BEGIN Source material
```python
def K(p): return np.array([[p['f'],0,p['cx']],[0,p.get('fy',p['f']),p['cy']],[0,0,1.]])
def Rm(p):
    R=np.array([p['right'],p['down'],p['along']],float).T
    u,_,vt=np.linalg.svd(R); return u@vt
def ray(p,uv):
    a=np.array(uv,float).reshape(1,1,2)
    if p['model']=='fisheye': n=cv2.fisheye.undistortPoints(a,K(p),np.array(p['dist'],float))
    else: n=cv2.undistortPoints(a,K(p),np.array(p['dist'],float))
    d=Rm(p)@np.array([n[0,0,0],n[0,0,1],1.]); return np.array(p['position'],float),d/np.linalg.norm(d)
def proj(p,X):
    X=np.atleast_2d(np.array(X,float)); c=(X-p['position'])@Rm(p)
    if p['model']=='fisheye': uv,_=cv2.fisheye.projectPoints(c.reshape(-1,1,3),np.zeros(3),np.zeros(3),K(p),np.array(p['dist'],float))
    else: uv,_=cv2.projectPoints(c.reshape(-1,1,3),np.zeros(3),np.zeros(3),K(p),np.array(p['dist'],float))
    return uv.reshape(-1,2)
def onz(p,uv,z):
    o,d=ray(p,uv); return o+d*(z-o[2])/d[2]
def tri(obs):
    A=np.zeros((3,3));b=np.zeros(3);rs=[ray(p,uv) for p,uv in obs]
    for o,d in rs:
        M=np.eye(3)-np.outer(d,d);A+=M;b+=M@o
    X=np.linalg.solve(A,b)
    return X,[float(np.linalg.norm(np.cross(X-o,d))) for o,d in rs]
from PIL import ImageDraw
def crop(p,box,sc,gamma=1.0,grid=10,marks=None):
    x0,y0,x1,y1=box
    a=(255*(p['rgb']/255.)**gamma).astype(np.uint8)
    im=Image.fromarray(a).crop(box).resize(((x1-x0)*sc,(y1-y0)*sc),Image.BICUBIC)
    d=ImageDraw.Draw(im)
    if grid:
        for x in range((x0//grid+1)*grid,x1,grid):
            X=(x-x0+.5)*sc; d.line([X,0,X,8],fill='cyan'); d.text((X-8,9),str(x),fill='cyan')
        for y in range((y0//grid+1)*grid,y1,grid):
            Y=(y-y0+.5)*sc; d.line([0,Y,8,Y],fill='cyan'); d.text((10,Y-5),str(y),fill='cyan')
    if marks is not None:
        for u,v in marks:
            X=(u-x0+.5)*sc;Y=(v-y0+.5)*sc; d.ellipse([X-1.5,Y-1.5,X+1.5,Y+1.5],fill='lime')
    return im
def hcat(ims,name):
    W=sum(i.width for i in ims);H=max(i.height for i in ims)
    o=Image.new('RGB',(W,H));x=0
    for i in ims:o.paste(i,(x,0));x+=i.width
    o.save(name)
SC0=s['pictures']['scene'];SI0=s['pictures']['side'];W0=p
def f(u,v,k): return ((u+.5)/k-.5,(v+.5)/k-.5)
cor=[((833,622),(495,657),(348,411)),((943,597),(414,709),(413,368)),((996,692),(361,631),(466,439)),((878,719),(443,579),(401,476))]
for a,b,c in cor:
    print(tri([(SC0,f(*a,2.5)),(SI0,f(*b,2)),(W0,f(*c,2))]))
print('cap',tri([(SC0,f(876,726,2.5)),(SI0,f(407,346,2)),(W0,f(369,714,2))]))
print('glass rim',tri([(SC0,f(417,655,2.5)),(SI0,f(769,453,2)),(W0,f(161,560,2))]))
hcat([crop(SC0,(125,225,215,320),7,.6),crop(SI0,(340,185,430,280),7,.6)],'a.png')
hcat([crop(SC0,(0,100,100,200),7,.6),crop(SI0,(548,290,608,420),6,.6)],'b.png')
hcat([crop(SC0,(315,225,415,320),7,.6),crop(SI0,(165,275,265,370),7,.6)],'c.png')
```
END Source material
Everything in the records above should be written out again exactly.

```python
def K(p): return np.array([[p['f'],0,p['cx']],[0,p.get('fy',p['f']),p['cy']],[0,0,1.]])
def Rm(p):
    R=np.array([p['right'],p['down'],p['along']],float).T
    u,_,vt=np.linalg.svd(R); return u@vt
def ray(p,uv):
    a=np.array(uv,float).reshape(1,1,2)
    if p['model']=='fisheye': n=cv2.fisheye.undistortPoints(a,K(p),np.array(p['dist'],float))
    else: n=cv2.undistortPoints(a,K(p),np.array(p['dist'],float))
    d=Rm(p)@np.array([n[0,0,0],n[0,0,1],1.]); return np.array(p['position'],float),d/np.linalg.norm(d)
def proj(p,X):
    X=np.atleast_2d(np.array(X,float)); c=(X-p['position'])@Rm(p)
    if p['model']=='fisheye': uv,_=cv2.fisheye.projectPoints(c.reshape(-1,1,3),np.zeros(3),np.zeros(3),K(p),np.array(p['dist'],float))
    else: uv,_=cv2.projectPoints(c.reshape(-1,1,3),np.zeros(3),np.zeros(3),K(p),np.array(p['dist'],float))
    return uv.reshape(-1,2)
def onz(p,uv,z):
    o,d=ray(p,uv); return o+d*(z-o[2])/d[2]
def tri(obs):
    A=np.zeros((3,3));b=np.zeros(3);rs=[ray(p,uv) for p,uv in obs]
    for o,d in rs:
        M=np.eye(3)-np.outer(d,d);A+=M;b+=M@o
    X=np.linalg.solve(A,b)
    return X,[float(np.linalg.norm(np.cross(X-o,d))) for o,d in rs]
from PIL import ImageDraw
def crop(p,box,sc,gamma=1.0,grid=10,marks=None):
    x0,y0,x1,y1=box
    a=(255*(p['rgb']/255.)**gamma).astype(np.uint8)
    im=Image.fromarray(a).crop(box).resize(((x1-x0)*sc,(y1-y0)*sc),Image.BICUBIC)
    d=ImageDraw.Draw(im)
    if grid:
        for x in range((x0//grid+1)*grid,x1,grid):
            X=(x-x0+.5)*sc; d.line([X,0,X,8],fill='cyan'); d.text((X-8,9),str(x),fill='cyan')
        for y in range((y0//grid+1)*grid,y1,grid):
            Y=(y-y0+.5)*sc; d.line([0,Y,8,Y],fill='cyan'); d.text((10,Y-5),str(y),fill='cyan')
    if marks is not None:
        for u,v in marks:
            X=(u-x0+.5)*sc;Y=(v-y0+.5)*sc; d.ellipse([X-1.5,Y-1.5,X+1.5,Y+1.5],fill='lime')
    return im
def hcat(ims,name):
    W=sum(i.width for i in ims);H=max(i.height for i in ims)
    o=Image.new('RGB',(W,H));x=0
    for i in ims:o.paste(i,(x,0));x+=i.width
    o.save(name)
SC0=s['pictures']['scene'];SI0=s['pictures']['side'];W0=p
def f(u,v,k): return ((u+.5)/k-.5,(v+.5)/k-.5)
cor=[((833,622),(495,657),(348,411)),((943,597),(414,709),(413,368)),((996,692),(361,631),(466,439)),((878,719),(443,579),(401,476))]
for a,b,c in cor:
    print(tri([(SC0,f(*a,2.5)),(SI0,f(*b,2)),(W0,f(*c,2))]))
print('cap',tri([(SC0,f(876,726,2.5)),(SI0,f(407,346,2)),(W0,f(369,714,2))]))
print('glass rim',tri([(SC0,f(417,655,2.5)),(SI0,f(769,453,2)),(W0,f(161,560,2))]))
hcat([crop(SC0,(125,225,215,320),7,.6),crop(SI0,(340,185,430,280),7,.6)],'a.png')
hcat([crop(SC0,(0,100,100,200),7,.6),crop(SI0,(548,290,608,420),6,.6)],'b.png')
hcat([crop(SC0,(315,225,415,320),7,.6),crop(SI0,(165,275,265,370),7,.6)],'c.png')
```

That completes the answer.